First of all, it is important to distinguish between multiple things, all of which are often called 'forks'.
- The existence of two or more competing versions of history. These happen unintentionally in proof-of-work consensus systems when two miners produce a candidate block around the same time. These get resolved automatically.
- Software projects branching off from another one. These are not generally (but could be) associated with a change to the ledger/rules.
- A change in the rules about the validity of blocks (which additions to the ledger are accepted).
My view is that in a perfect world, (3) would never be necessary. We would all agree on what properties the system should have, encode those into software, and never touch those rules again. Reality is different of course, and sometimes changes to the system's rules are necessary - due to improve the technology, or to prevent against certain weaknesses or attacks. However, I do feel that cryptocurrencies (in general, as a research topic) intend to approach that goal, and are an experiment in building a system that lacks the need for human control. One of its value propositions is the prospect of creating a monetary system that is beyond control.
So how do we accomplish that? Clearly developers of node software that implements these rules have a strong influence over how it works. However, this influence is not absolute control. When you run a fully validating node, it comes with certain rules programmed in. It won't ever accept a chain of blocks that doesn't satisfy those rules. Only its operator can change that software to another version which has different rules. Developers can of course publish new versions that changes things, but they need to take into account that not everyone may update.
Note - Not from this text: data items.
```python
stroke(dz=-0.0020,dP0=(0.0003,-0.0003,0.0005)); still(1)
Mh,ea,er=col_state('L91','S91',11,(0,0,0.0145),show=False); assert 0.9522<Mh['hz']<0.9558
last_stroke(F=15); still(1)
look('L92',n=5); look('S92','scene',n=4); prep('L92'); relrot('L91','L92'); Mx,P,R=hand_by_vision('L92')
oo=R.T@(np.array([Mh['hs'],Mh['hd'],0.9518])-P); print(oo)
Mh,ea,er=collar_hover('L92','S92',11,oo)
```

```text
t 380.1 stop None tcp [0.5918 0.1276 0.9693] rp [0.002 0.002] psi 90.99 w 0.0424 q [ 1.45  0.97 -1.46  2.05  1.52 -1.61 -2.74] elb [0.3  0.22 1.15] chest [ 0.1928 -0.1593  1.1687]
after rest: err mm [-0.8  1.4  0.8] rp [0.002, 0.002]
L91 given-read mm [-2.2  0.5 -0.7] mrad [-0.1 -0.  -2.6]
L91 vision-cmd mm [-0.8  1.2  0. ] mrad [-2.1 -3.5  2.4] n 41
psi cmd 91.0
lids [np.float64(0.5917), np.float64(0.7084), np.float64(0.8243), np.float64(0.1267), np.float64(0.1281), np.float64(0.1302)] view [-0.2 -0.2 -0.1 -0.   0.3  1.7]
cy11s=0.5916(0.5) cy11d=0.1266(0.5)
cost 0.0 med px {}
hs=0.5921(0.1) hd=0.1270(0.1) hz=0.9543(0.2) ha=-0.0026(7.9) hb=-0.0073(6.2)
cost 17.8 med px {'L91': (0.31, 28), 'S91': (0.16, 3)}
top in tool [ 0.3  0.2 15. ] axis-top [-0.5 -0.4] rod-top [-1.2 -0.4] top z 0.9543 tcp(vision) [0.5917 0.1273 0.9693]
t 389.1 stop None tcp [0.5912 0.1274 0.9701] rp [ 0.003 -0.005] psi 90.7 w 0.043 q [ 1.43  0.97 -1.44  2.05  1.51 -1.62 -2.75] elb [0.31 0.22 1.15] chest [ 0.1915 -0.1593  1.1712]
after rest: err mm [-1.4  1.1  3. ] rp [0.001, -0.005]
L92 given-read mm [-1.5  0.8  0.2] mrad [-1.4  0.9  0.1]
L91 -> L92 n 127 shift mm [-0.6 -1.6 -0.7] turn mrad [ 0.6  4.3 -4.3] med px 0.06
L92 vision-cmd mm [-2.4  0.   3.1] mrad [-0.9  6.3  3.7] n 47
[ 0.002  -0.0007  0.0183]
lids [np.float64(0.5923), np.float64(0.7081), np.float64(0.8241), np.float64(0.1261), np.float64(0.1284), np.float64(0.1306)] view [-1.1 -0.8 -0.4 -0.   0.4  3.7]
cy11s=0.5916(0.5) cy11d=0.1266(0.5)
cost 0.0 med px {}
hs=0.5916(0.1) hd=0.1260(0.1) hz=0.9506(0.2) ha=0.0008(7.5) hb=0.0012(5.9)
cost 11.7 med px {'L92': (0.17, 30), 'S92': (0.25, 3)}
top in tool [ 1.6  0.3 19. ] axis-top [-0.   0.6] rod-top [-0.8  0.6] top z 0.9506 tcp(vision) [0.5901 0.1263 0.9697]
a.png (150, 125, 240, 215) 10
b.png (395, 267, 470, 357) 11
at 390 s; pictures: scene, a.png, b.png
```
Depending on the type of change, if significant (and not necessary large) parts of the ecosystem choose to not adopt an update, this can cause the ledger to split (where the result is 2 separate currencies, with each pre-existing coin spendable once on both sides). This risk is a strong deterrent to adopting changes, unless it is clear that those changes will be universally accepted.
So to answer your question:
Who are these people and how who holds them accountable?
You are.
Cryptocurrencies have the unique property that all of the system's rules are verifiable by everyone. By running software that implements the rules you want, you know that the system maintains those properties. Anyone who wishes to change these will at least need to convince you to change your software (this is why Bitcoin Core intentionally does not have an auto-update function, for example - it would place far too much power in whomever has control over the auto-update server).